11174159_800Siete años después del estreno teatral, la obra de Tracy Letts llega a los cines con guión del dramaturgo y dirigida por John Wells, quien luego de su formación dramática incursionó en cine y televisión.

El calor abrasador del desierto se entremezcla con las sombras de una casa en la que las palabras de bienvenida suspiran “La vida es muy larga”, citando Los hombres vanos, de T.S. Eliot, para inmediatamente abandonar la corporeidad de la pantalla. El personaje que introduce al espectador en la historia hace su retirada, abandonándolo en medio de las inclemencias que se avecinan. Quien nos introduce en Agosto se suicida, ahogándose, y sale del ahogo tortuoso, inquisidor de la vida, para recurrir al amparador y promisorio de la muerte. Porque la vida es larga y el mundo es un lugar hecho sólo para el sufrimiento, el único modo de existir posible es el que cobra materialidad en la película. Cuando los personajes abandonan la casa en busca del escape, no se muestra a dónde van, a dónde llegan, o si llegan siquiera. Escapar es huir hacia un lugar desconocido (sea físico, psicológico, basado en la mentira y el intento de ocultamiento, o cósmico, renunciando a la vida), por lo que tampoco se muestra prometedor.

Ahí, suspendida en el tiempo –lo que le otorga universalidad a la historia-, se erige la casa donde el matriarcado casi amazónico exige, como en el Infierno de Dante, abandonar toda esperanza antes de entrar. Es necesario resignar el ínfimo anhelo de felicidad ya que las mujeres, caracterizadas sencillamente como la encarnación del mal, arremeten violentamente contra cualquier intento de reposo de sus maridos, hijos, yernos, cuñados y afines. Aquellas que no lo hacen son mostradas como víctimas de una madre despótica o de una forma de vida que las supera.

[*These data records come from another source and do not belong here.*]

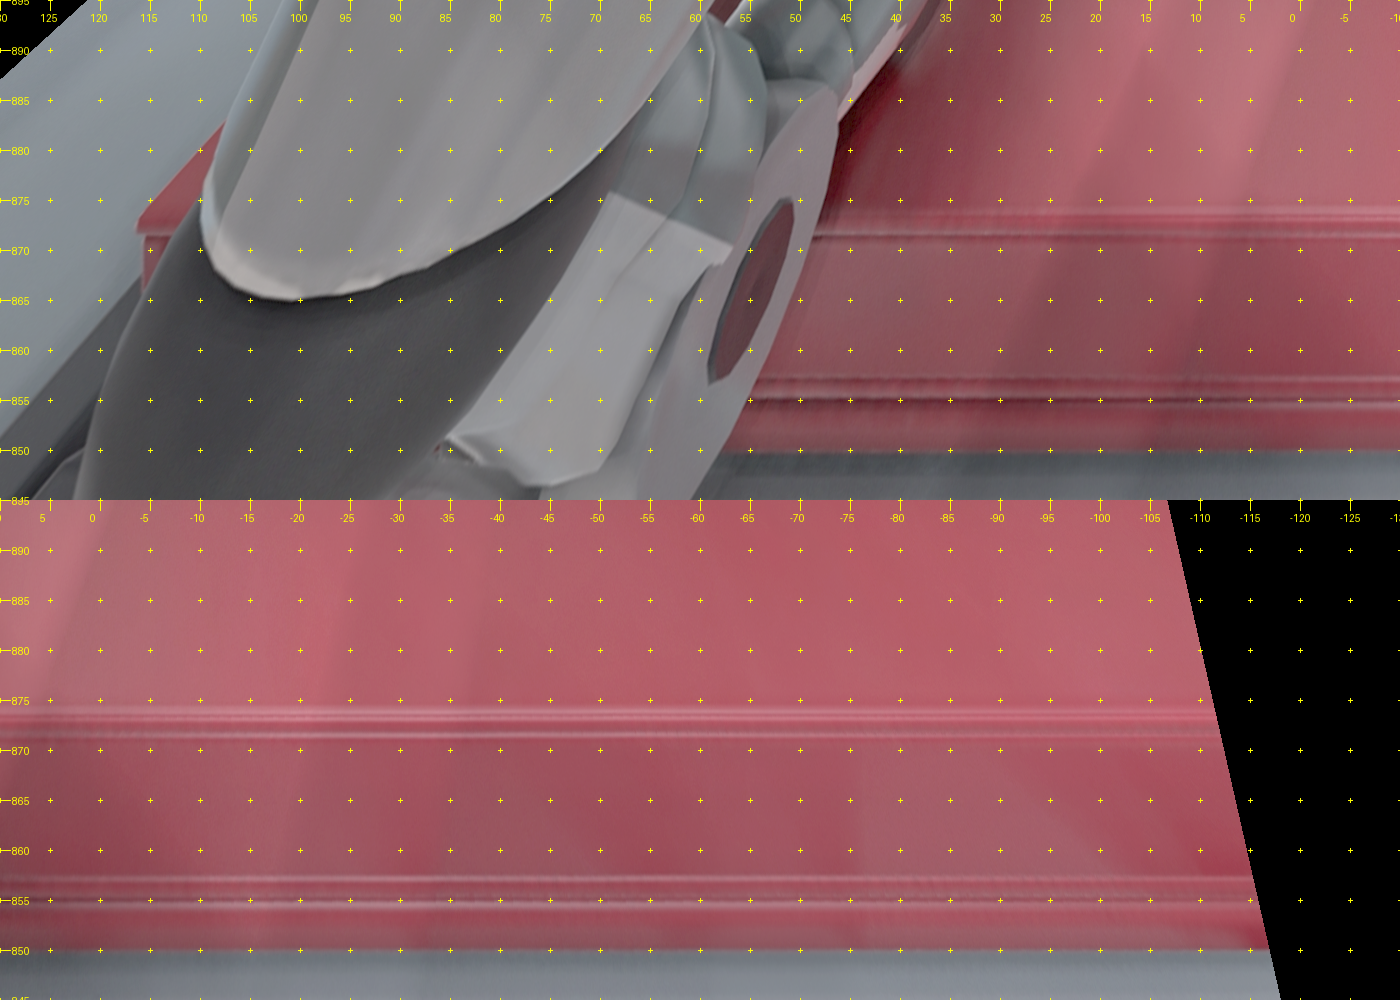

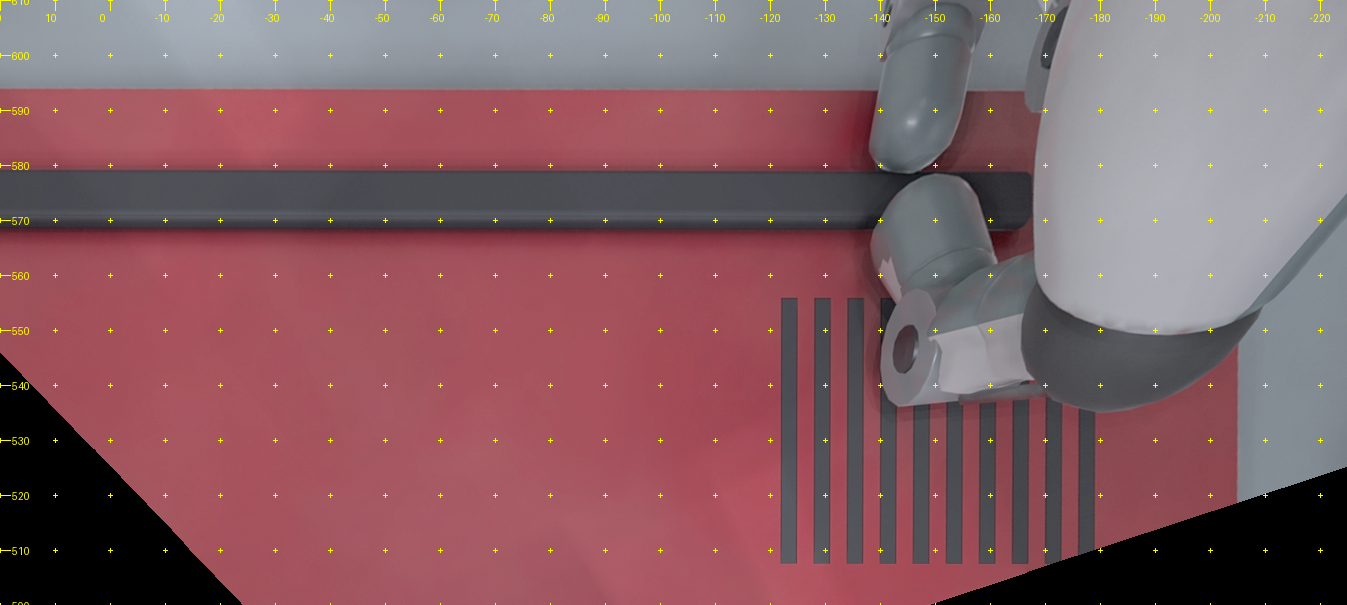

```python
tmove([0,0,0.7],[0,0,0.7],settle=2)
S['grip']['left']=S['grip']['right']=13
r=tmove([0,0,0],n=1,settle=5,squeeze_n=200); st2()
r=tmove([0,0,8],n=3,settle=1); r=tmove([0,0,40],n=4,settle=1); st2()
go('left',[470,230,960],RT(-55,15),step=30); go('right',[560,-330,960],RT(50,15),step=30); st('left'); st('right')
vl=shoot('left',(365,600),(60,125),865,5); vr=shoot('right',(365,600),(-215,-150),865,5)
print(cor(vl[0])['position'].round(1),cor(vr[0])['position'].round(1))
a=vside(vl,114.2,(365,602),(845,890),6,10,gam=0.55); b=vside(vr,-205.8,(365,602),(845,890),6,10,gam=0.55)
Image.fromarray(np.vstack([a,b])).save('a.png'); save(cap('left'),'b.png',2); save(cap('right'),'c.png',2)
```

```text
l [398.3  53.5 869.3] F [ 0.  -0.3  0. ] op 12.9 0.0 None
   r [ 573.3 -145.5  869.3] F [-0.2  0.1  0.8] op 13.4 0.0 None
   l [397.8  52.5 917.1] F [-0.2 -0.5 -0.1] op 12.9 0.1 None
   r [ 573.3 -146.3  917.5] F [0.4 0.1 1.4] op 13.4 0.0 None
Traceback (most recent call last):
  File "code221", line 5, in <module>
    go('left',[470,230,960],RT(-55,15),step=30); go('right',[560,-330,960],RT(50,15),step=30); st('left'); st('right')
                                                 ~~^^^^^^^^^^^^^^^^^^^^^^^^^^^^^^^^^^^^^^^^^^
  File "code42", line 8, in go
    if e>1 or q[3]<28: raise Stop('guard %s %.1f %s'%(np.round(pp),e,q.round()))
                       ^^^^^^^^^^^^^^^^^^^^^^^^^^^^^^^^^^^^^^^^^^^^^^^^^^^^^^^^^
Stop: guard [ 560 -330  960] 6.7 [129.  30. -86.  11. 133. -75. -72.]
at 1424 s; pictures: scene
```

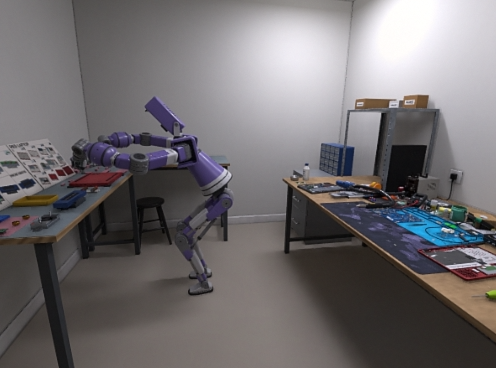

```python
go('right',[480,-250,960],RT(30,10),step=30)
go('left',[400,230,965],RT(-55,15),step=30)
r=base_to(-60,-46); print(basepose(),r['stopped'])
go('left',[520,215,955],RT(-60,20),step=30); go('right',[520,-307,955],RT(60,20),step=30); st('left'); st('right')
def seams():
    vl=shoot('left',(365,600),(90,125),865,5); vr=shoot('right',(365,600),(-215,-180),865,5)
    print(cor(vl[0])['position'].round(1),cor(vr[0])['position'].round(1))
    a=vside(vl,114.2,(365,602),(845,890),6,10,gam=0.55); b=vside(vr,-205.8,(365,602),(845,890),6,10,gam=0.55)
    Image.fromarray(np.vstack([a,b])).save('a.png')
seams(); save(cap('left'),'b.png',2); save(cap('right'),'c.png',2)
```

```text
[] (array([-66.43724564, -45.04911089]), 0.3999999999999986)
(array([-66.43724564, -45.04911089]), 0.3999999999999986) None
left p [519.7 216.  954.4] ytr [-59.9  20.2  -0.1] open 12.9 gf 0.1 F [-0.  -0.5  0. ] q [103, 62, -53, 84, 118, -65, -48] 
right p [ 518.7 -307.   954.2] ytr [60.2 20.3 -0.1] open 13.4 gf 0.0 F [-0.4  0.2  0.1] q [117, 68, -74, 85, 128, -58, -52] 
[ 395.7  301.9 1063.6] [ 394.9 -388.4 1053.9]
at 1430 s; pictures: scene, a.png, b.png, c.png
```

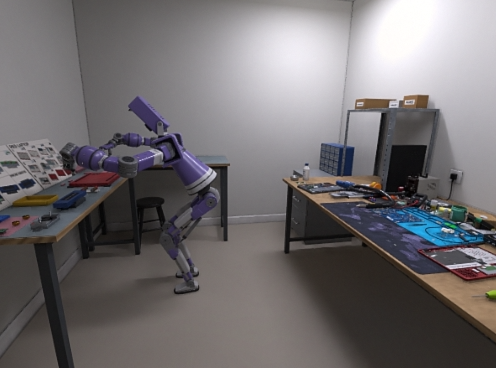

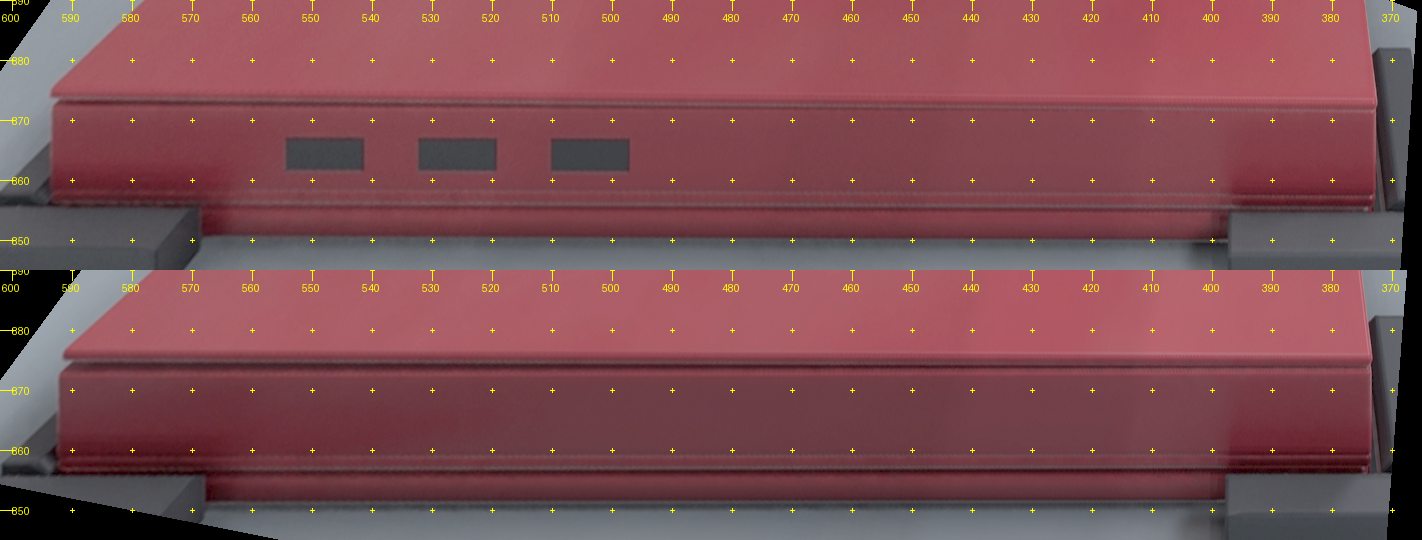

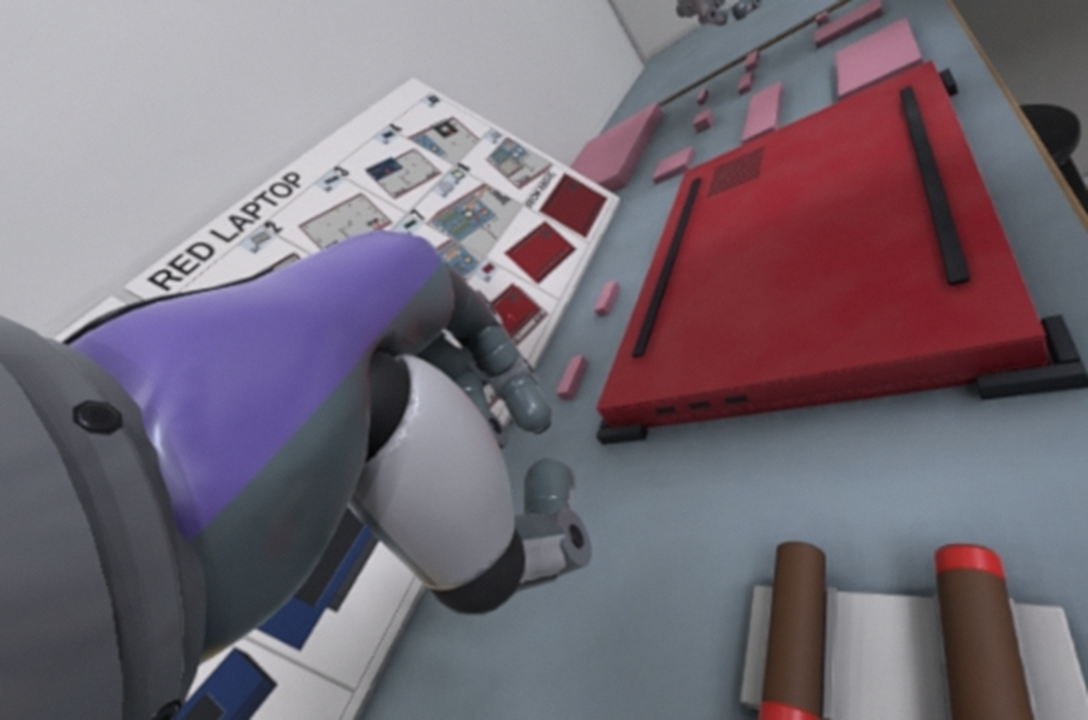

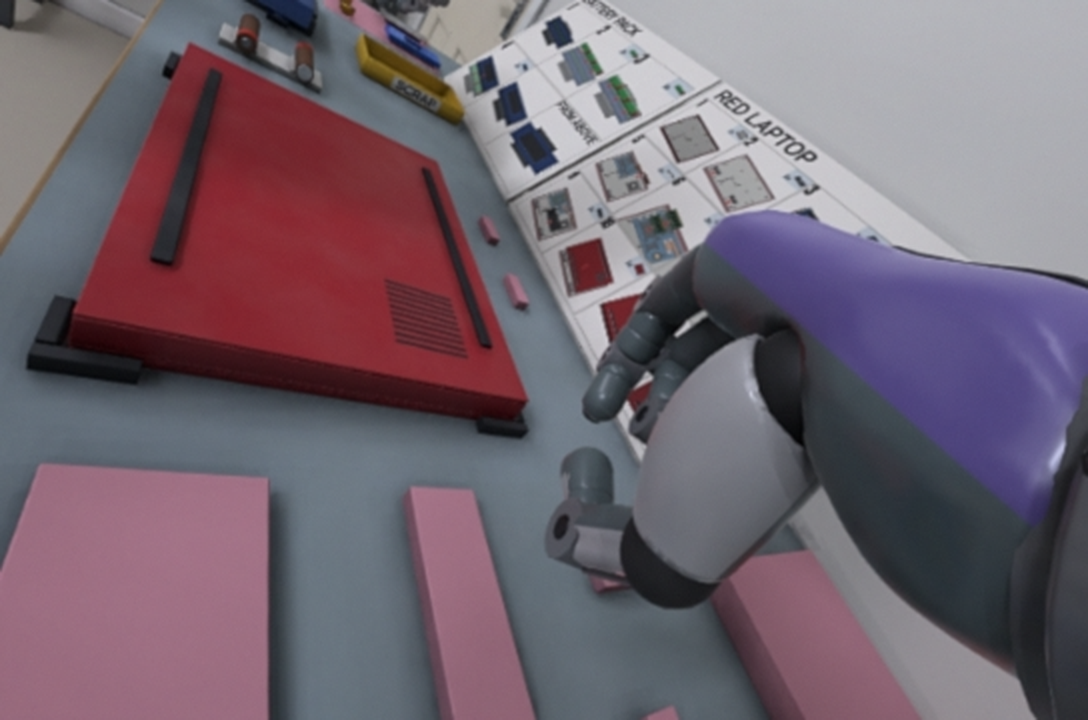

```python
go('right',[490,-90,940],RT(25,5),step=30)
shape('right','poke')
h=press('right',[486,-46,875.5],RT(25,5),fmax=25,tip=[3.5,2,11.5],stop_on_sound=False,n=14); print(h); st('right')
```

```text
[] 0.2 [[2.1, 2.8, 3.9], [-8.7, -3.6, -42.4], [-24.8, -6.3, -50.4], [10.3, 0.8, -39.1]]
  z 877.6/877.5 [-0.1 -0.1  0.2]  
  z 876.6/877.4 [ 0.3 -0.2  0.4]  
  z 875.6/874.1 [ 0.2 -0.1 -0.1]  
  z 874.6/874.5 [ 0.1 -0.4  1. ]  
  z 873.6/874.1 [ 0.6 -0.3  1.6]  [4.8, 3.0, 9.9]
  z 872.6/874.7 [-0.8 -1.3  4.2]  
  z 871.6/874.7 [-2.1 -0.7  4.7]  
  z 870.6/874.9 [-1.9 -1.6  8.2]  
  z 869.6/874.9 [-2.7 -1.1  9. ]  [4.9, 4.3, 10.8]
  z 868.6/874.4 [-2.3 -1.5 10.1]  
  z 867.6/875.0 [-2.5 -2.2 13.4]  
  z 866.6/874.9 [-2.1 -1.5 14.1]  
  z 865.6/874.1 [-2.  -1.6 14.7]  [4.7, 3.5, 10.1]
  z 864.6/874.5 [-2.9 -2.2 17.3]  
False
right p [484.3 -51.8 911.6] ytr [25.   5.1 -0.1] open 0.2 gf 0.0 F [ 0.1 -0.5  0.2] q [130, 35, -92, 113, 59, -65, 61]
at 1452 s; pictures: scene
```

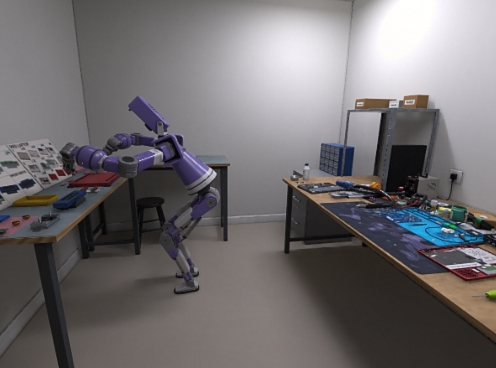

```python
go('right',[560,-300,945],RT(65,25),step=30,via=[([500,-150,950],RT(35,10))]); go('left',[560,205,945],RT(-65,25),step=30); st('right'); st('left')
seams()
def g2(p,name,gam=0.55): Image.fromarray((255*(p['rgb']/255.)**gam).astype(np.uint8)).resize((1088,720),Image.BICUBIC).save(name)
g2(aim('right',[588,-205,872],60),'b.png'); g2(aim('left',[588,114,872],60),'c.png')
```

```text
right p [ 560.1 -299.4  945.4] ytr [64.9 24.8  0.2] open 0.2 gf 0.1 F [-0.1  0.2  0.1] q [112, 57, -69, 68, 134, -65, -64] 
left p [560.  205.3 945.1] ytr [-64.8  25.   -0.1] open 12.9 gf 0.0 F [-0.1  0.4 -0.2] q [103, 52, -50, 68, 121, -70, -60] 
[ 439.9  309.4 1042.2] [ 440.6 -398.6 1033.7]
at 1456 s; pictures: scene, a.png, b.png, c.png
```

El papel de los hombres será el del mártir incrédulo, terrenal, que ni siquiera tiene en claro los motivos por los cuales soporta el suplicio.

El personaje que amenaza con sortear la situación es el de la adolescente cuyo único interés es el de llegar a tiempo para ver una versión restaurada de El fantasma de la ópera (Phantom of the opera, Rupert Julian, 1925), y es reprimida porque en este esperpento (en el sentido literal de la palabra, deformación grotesca de la realidad al servicio de una crítica social) no hay cabida para el cine ya que lo que importa para los personajes son las apariencias. El teatro es apariencia, la fotografía es realidad, y “el cine es realidad 24 veces por segundo”.

Esta muerte acartonada que preside la película nunca se corporiza, no está constituida como ambiente ni como presencia. En ningún momento aparece como acontecimiento realmente importante más allá de las “correctas formas culturales” que ensalzan, ceremoniosa y vacíamente, el respeto ante la ausencia de vida. Lo que realmente se ha extinguido sin mostrar signos de vitalidad es la cámara, que en todo momento se mantiene distante, decorosísima, en formas teatrales que poco tienen que ver con la narración cinematográfica, a menos que se remonte a los inicios del cinematógrafo, cuando éste recién empezaba a espetar sus primeras imágenes. Sólo por un momento el tormento la obliga a dar espasmos convulsivos impulsados por la mayor tensión –ya no psicológica, sino física- para de nuevo refugiarse en los rincones, ocultándose de la maldad que impera (dentro y fuera de la pantalla).

Todas las emociones y pensamientos que se puedan llegar a suscitar frente a las imágenes de la película son producto del trabajo netamente argumental, el cuidado de los bien pensados diálogos, y el ritmo dado por el manejo de la tensión que se devanea tajante entre comedia y drama. La fotografía se mantiene en la naturalidad de los colores cálidos o en la austeridad de las sombras, pero siempre plana, con encuadres que presentan la rigidez del espectador teatral, y con un montaje y una banda de sonido que se presentan con la timidez de quien busca no ser visto.“Versión cinematográfica” no sería un término honesto para referirse a Agosto. Wells, quien demuestra carácter al llevar un apellido soberano en el arte cinematográfico, por lo menos en este caso no supo realizar la adaptación de un lenguaje a otro. Aquí, el cine, como un hijo bastardo del teatro, es pudoroso en sus formas al punto de mostrar temor ante la posibilidad de agitar a esa madre tan despótica y nefasta como la que se muestra en la obra de Letts. En otras palabras, también como en el poema de Eliot, los ojos que no se atreven a soñar no aparecen en el reino de la muerte.

August: County Osage (Estados Unidos, 2013), de John Wells, c/ Meryl Streep, Julia Roberts, Ewan McGregor y Chris Cooper. 121’.